Scientists at The University of Texas at Dallas have found evidence suggesting that resistance to the “hunger hormone” ghrelin in the brain is linked to the cognitive impairments and memory loss associated with Alzheimer’s disease (AD).
The findings, based on observations of postmortem brain-tissue samples from Alzheimer’s patients and on experiments with a mouse model of AD, also suggest a possible treatment strategy for the incurable neurodegenerative disorder that affects about 5.8 million older adults in the United States.
The research was published Aug. 14 as the cover article in the journal Science Translational Medicine.
“This is a proof-of-concept study, but we are very encouraged by the results,” said Dr. Heng Du, associate professor of biological sciences at UT Dallas and corresponding author of the study.
Produced in the stomach, ghrelin sends signals to the brain that regulate energy balance and body weight. Often called the hunger hormone, it plays a role in appetite and meal initiation. But ghrelin also has been implicated in learning and memory.
The hippocampus region of the brain — crucial to learning, memory and emotions — is one of the first to suffer cell death and damage in Alzheimer’s disease due to a toxic buildup of protein fragments called amyloid beta.

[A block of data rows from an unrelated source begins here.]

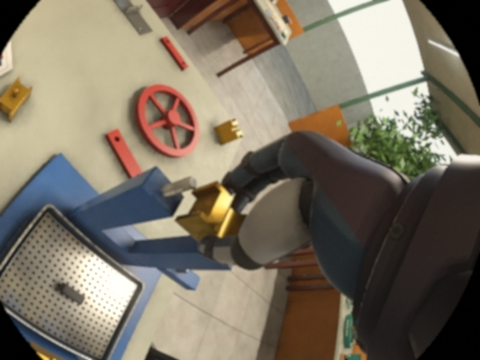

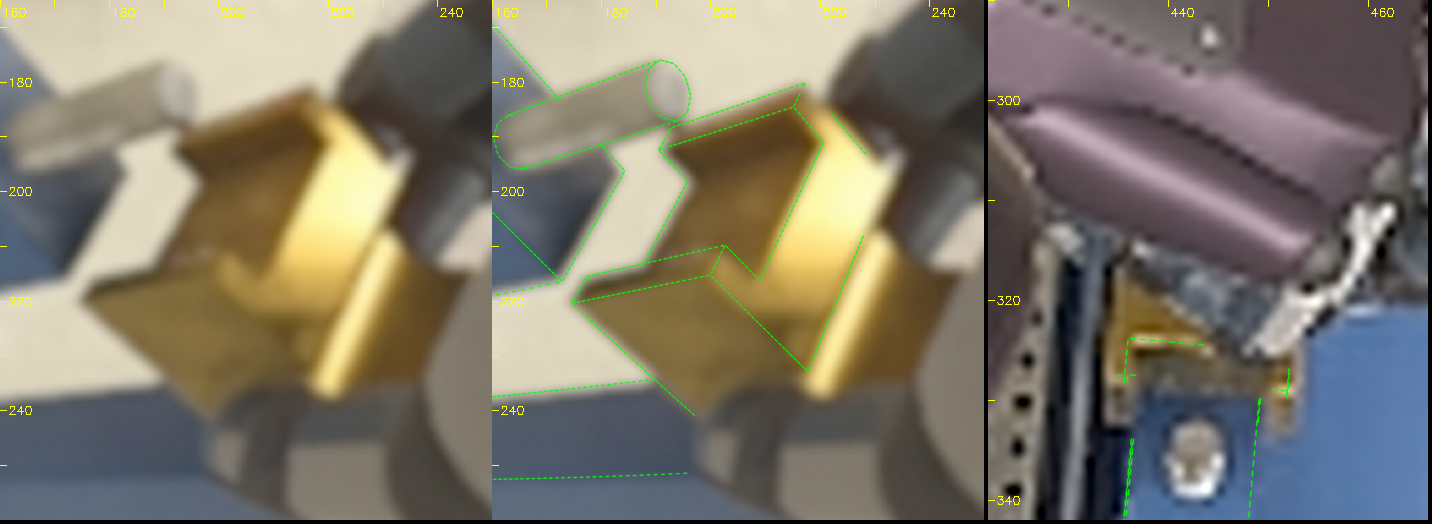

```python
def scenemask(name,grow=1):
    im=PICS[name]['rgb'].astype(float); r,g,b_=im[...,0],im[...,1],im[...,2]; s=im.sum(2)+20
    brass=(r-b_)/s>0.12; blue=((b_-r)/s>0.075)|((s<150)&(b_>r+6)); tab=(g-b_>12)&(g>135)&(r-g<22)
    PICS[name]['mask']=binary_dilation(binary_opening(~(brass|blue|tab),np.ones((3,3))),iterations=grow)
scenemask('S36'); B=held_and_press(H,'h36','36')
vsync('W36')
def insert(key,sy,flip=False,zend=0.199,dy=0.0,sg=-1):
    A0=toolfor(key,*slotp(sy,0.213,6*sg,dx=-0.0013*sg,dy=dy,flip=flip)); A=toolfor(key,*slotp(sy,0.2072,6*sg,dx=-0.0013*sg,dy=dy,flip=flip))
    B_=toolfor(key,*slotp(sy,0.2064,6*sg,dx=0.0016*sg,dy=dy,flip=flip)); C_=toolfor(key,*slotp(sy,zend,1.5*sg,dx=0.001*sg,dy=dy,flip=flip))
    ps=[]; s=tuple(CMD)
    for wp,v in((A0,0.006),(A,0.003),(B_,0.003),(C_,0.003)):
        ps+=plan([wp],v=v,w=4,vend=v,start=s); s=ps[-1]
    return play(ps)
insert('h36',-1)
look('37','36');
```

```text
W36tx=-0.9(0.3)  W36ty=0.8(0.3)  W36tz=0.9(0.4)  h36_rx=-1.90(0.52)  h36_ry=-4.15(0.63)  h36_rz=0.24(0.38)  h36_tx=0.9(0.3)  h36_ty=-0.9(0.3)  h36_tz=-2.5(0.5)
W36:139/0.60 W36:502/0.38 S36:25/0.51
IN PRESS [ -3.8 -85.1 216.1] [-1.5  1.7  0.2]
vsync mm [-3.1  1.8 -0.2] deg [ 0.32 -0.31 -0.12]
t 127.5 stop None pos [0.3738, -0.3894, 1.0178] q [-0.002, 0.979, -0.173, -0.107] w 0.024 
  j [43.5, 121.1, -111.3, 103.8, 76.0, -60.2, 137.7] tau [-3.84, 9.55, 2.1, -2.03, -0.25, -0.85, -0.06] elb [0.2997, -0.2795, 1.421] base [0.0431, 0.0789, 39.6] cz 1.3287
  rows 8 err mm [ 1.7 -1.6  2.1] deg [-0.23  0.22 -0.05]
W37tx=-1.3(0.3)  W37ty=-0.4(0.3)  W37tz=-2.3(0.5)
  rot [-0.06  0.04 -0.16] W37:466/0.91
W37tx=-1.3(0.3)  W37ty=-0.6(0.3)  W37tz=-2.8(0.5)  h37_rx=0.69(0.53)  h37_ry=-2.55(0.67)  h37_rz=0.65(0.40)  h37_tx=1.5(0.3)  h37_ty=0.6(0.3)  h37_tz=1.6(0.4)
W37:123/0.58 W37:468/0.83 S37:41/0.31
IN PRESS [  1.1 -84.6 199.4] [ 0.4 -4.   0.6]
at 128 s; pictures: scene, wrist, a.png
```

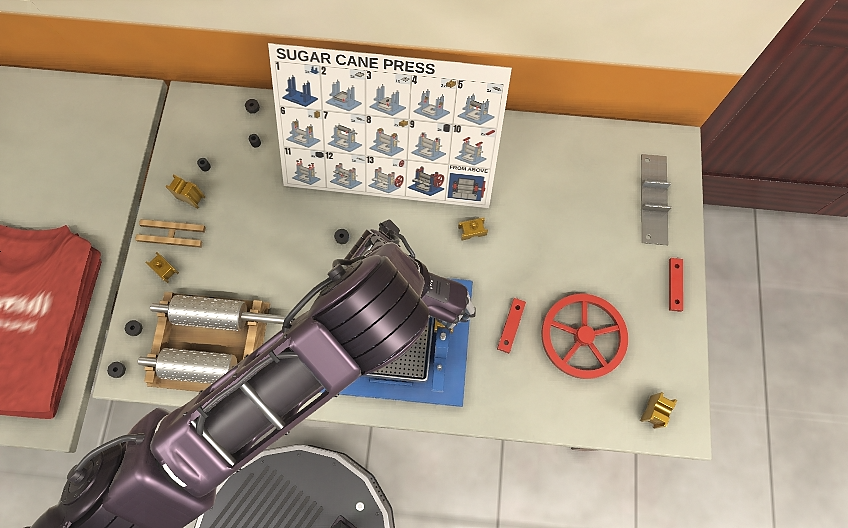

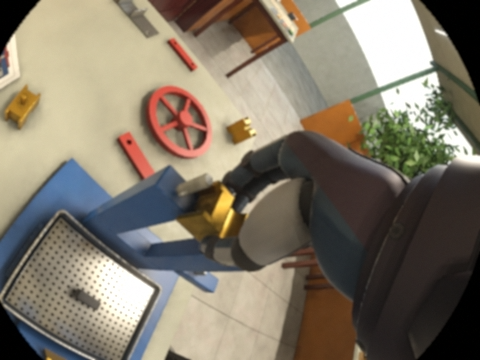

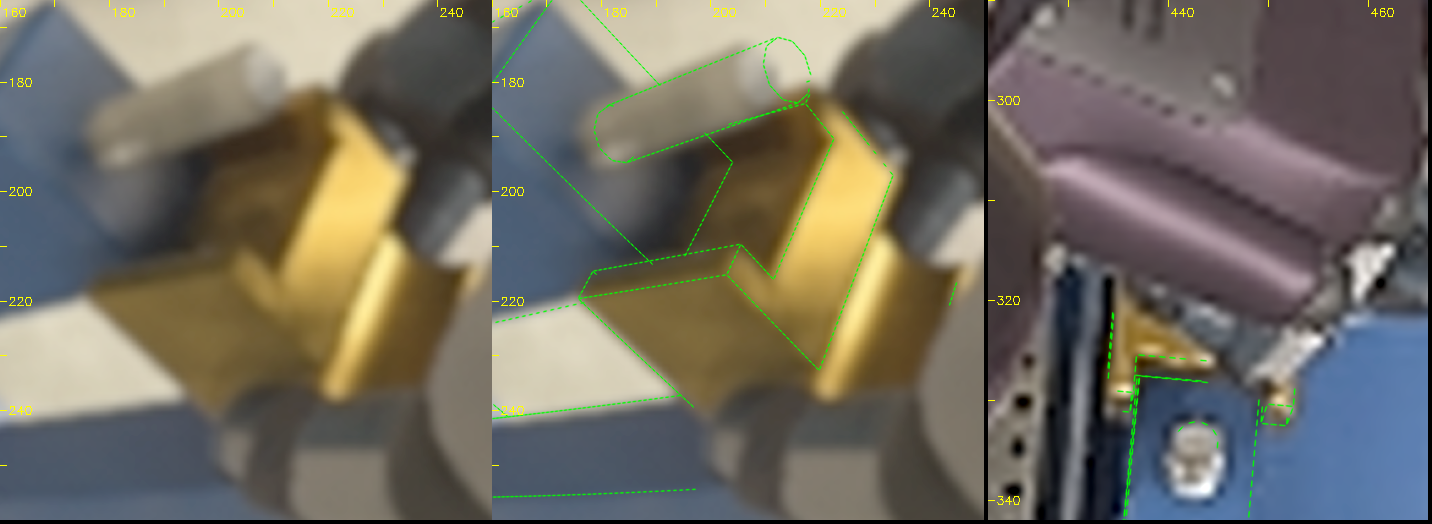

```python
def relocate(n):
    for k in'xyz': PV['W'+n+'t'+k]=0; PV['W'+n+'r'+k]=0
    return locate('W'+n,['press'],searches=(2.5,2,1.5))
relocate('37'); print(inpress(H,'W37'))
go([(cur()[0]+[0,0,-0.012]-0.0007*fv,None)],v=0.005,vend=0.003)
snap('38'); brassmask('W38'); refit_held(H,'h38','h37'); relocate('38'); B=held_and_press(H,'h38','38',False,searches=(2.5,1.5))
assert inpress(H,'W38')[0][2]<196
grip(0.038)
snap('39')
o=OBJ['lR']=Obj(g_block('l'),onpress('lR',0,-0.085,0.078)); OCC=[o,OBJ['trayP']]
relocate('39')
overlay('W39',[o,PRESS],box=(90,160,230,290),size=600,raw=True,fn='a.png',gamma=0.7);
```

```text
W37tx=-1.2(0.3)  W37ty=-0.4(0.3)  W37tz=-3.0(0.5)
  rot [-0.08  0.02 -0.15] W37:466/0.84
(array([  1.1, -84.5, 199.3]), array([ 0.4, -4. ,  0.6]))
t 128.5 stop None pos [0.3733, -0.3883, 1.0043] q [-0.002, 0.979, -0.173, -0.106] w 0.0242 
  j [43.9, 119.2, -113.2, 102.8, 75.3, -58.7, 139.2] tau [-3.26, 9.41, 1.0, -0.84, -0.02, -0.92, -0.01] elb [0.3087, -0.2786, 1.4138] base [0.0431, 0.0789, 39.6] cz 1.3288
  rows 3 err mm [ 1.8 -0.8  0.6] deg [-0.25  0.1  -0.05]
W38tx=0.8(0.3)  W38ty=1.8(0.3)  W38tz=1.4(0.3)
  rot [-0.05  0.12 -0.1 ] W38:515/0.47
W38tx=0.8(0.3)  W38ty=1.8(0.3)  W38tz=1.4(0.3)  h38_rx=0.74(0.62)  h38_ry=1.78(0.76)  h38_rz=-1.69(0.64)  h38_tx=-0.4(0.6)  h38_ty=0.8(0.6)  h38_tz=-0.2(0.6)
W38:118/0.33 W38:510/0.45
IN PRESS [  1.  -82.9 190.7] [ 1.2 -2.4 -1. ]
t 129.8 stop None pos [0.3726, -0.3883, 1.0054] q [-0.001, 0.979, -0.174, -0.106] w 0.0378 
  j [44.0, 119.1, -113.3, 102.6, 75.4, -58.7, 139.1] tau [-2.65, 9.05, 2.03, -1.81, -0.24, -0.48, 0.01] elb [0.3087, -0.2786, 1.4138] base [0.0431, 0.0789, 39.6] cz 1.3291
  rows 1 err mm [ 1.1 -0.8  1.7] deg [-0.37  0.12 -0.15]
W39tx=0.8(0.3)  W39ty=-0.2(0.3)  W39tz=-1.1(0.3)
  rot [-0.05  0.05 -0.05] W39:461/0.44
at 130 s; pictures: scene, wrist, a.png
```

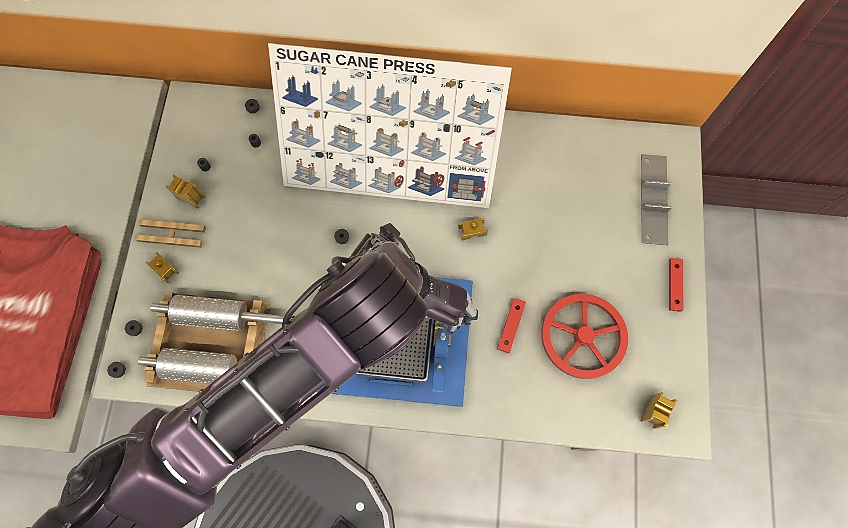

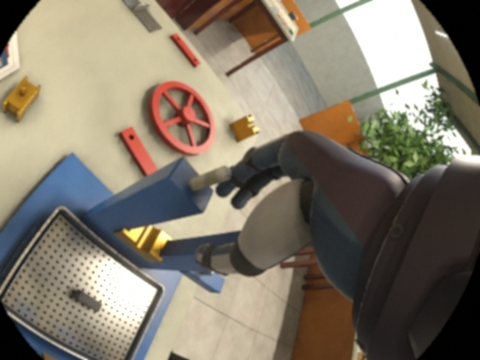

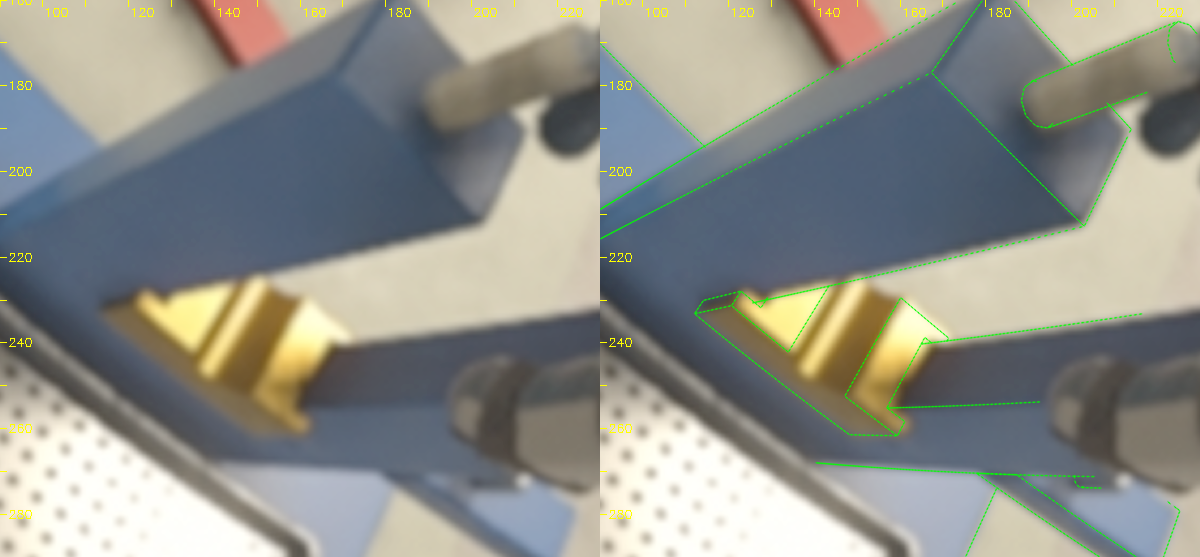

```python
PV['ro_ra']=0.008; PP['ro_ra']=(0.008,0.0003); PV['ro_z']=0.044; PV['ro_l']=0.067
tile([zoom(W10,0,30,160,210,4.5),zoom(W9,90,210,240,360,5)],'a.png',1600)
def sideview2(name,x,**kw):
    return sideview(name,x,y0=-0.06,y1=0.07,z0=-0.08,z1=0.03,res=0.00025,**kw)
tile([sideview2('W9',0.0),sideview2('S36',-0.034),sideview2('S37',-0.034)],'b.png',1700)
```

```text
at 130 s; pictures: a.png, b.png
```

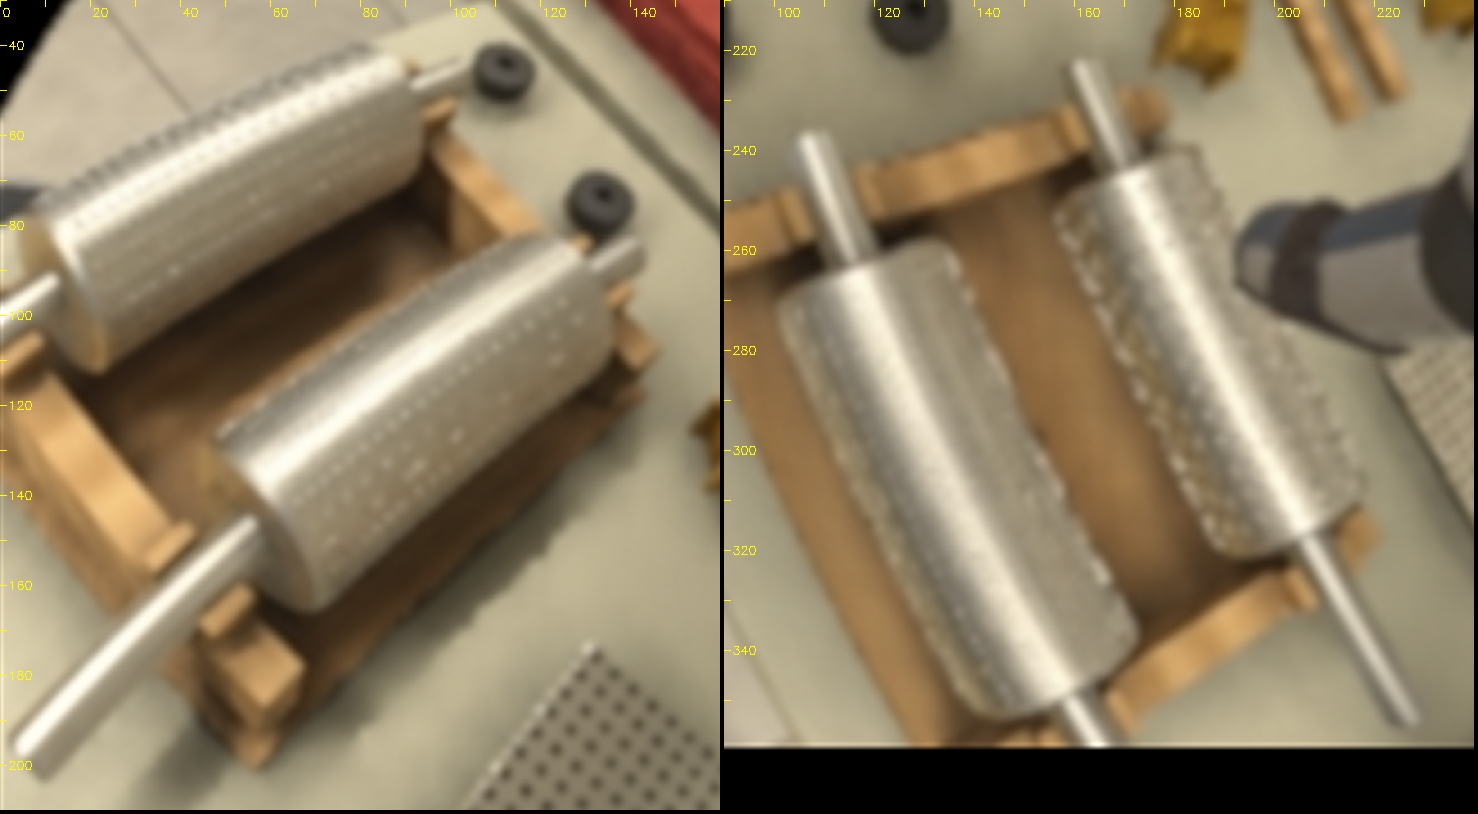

In a healthy hippocampus, ghrelin binds with proteins called ghrelin receptors, which combine with similarly activated receptors for the neurotransmitter dopamine. The two receptors then form a protein complex that helps maintain communication between brain cells and, ultimately, memory.
In the new study, Du and his colleagues found that amyloid beta binds to ghrelin receptors in the hippocampus, blocking their ability to combine with dopamine receptors.
“Our hypothesis is that this dissociation between ghrelin and dopamine receptors may be what is affecting cognition in Alzheimer’s patients,” Du said. “As the brain loses the function of ghrelin receptors due to amyloid beta, the body tries to compensate by increasing the production of ghrelin and the number of ghrelin receptors. But the amyloid prevents the receptors from functioning.”
Du likened the condition to insulin resistance found in individuals with type 2 diabetes. In that disease, insulin receptors malfunction.
“To compensate, patients in the early stages of type 2 diabetes produce more insulin to bind insulin receptors,” Du said. “But they become insulin-resistant. No matter how much insulin your body produces, the insulin receptors are unable to activate the downstream biochemical reactions needed to transport glucose from blood into cells.
“Similarly, based on our findings, Alzheimer’s might be linked to ghrelin resistance.”
Du said the new findings help explain why a recent clinical trial of a compound called MK0677 — designed to activate ghrelin receptors in the brain — proved unable to slow the progression of Alzheimer’s.
“As the brain loses the function of ghrelin receptors due to amyloid beta, the body tries to compensate by increasing the production of ghrelin and the number of ghrelin receptors. But the amyloid prevents the receptors from functioning.”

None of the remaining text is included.